New Year
It's New Year- if you've been
anywhere near a message board today, you can't have escaped that. What
that means is that the planet Earth is at almost but not quite exactly the
same point in its rotation around the sun as it was last January 1st- with
regard to the respective positions of both bodies, of course. However, as
our whole galaxy is slowly rotating (as I understand it), we are most
certainly not in the same point in the universe as we were last January
1st- in fact we're many, many miles away. Our system of numbering years is
based on a dubious medieval calculation of the number of years since the
birth of Jesus Christ, which we celebrate a full week before the New Year.
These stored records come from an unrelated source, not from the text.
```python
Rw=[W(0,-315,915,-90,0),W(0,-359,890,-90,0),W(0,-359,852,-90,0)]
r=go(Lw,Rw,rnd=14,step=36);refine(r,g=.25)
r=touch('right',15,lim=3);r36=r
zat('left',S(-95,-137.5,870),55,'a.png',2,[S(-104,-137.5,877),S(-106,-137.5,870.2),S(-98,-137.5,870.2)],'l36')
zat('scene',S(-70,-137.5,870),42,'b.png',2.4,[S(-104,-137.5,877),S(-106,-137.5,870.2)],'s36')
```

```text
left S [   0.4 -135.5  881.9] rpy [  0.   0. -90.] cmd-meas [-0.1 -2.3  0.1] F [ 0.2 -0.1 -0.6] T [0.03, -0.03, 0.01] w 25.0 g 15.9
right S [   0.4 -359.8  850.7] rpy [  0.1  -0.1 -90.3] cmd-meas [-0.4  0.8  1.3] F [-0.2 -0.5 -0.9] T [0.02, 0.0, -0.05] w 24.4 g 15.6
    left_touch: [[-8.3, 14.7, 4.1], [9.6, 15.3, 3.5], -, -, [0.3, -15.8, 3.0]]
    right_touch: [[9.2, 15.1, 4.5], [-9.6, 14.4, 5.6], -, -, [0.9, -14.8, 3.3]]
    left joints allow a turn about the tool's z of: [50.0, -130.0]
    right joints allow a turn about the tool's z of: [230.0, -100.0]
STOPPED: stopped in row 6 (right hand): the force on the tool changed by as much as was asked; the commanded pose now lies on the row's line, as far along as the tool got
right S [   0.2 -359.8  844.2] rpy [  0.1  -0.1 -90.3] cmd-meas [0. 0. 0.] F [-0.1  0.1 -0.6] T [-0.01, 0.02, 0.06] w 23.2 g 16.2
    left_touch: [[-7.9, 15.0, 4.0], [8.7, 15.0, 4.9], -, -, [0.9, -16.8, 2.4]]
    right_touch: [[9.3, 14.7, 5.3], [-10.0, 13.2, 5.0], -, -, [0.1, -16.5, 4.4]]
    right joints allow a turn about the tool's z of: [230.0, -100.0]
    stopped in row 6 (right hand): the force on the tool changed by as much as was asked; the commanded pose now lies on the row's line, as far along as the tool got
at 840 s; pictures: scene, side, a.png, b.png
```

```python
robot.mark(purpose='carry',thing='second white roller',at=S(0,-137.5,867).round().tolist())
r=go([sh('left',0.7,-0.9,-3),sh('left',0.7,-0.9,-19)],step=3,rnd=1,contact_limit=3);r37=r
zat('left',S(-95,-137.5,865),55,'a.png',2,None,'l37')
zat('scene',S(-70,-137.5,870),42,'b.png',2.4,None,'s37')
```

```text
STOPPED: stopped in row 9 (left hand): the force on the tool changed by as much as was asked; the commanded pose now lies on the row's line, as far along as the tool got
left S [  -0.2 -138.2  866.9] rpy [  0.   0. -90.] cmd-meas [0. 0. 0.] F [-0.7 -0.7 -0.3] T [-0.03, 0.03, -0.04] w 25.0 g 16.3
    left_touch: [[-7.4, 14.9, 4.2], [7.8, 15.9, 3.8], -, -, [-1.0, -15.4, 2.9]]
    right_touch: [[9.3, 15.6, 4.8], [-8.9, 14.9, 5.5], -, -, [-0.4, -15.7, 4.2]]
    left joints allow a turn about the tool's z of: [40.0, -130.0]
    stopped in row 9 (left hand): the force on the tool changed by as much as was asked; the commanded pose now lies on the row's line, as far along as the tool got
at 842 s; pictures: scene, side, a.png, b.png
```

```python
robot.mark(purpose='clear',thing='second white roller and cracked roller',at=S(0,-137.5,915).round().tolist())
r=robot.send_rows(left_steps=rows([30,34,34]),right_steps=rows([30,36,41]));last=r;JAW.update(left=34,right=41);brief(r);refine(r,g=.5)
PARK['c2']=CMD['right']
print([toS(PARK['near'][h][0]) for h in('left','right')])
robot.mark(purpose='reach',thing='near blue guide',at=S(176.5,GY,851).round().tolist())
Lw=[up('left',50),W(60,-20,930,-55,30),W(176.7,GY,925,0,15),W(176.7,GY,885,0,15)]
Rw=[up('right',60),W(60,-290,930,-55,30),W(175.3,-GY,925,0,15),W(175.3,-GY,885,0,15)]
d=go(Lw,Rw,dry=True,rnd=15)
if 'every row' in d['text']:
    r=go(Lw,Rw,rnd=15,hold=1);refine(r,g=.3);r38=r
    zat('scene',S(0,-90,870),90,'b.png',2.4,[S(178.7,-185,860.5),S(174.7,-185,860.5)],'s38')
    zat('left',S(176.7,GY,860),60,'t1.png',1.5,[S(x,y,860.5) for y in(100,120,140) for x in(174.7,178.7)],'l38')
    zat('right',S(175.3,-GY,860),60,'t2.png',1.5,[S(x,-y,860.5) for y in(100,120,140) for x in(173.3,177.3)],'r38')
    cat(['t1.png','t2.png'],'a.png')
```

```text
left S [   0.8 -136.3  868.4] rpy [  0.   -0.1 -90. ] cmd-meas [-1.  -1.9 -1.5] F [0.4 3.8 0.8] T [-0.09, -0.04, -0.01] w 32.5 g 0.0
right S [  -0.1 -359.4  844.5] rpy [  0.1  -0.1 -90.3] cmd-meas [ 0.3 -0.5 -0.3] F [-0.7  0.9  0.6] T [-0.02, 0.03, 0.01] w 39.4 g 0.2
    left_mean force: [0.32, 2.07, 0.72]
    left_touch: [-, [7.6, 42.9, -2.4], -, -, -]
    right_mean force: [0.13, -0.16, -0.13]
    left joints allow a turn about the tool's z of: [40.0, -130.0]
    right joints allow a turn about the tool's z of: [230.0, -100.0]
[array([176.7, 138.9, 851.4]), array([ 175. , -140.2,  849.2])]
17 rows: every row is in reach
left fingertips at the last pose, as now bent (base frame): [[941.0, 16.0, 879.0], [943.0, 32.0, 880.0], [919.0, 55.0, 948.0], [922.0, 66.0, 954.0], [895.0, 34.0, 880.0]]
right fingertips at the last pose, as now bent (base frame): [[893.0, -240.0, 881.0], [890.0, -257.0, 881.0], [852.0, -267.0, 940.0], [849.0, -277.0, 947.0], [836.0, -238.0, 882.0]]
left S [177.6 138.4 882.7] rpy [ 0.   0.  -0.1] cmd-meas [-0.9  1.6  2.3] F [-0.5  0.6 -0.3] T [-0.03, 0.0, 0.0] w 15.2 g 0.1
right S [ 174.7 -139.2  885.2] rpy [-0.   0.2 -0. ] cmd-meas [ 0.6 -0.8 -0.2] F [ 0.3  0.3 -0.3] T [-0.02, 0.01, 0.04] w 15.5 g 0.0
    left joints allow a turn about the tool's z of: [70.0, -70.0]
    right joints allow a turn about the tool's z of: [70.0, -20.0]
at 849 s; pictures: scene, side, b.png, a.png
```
The months of the year are a refinement of the Roman system which
initially only had ten months and a system of intercalary days to make the
numbers up so the months kept pace with the seasons otherwise we'd have
winter in June. And a day, although all our clocks and watches are
manufactured to reflect days of 24 hours, each of 60 minutes containing 60
seconds, does not consist of exactly 24 hours.
What I'm trying to say by this
is that we live so completely inside our system of measuring time that we
forget if we're not careful that it's just that- our way of making sense
of day and night, winter and summer, now and half an hour ago. Douglas
Adams famously wrote that time is an illusion and lunchtime doubly so, but
I don't think he was right. Time is an illusion in that it's our way as
human beings of imposing an order on the world and on ourselves, but it
makes no difference to the elements or the Earth- it doesn't have an
existence outside our perception of its passing. On the other hand,
lunchtime is when you feel hungry in the middle of the day.
Human nature is no respecter
of times and dates either. The papers this morning have been full of
messages of how another year is another opportunity for us to learn to
live alongside each other in a better and more harmonious way- twas ever
thus. Human beings have been on this planet for thousands of years now and
I think it's fair to say that even the most recent millennia of human
social development have shown that by and large, homo sapiens is
aggressive, territorial, acquisitive and cares primarily for its immediate
family group. Displays of altruism are generally reserved for immediate
and visible suffering, and even then tend to be conditional on the race,
nationality or belief system of the beneficiary. In many ways, we still
live in caves and live to furnish the cave and provide for those nearest
to us, in spite of the progress made in the last couple of centuries
towards a fairer and more compassionate world. We will always put our
loved ones first and then consider whether we have anything to spare for
the stranger at the door-if nothing else, our failure to move away from
this and into a wider understanding of what it means to be a member of the
human race shows us that psychologically we haven't moved on. We may give
up smoking, diet, or try a new life-enhancing hobby this year, but we will
still be the same human animal that we always were, and moving into the
arbitrary calendar year 2004 has changed nothing.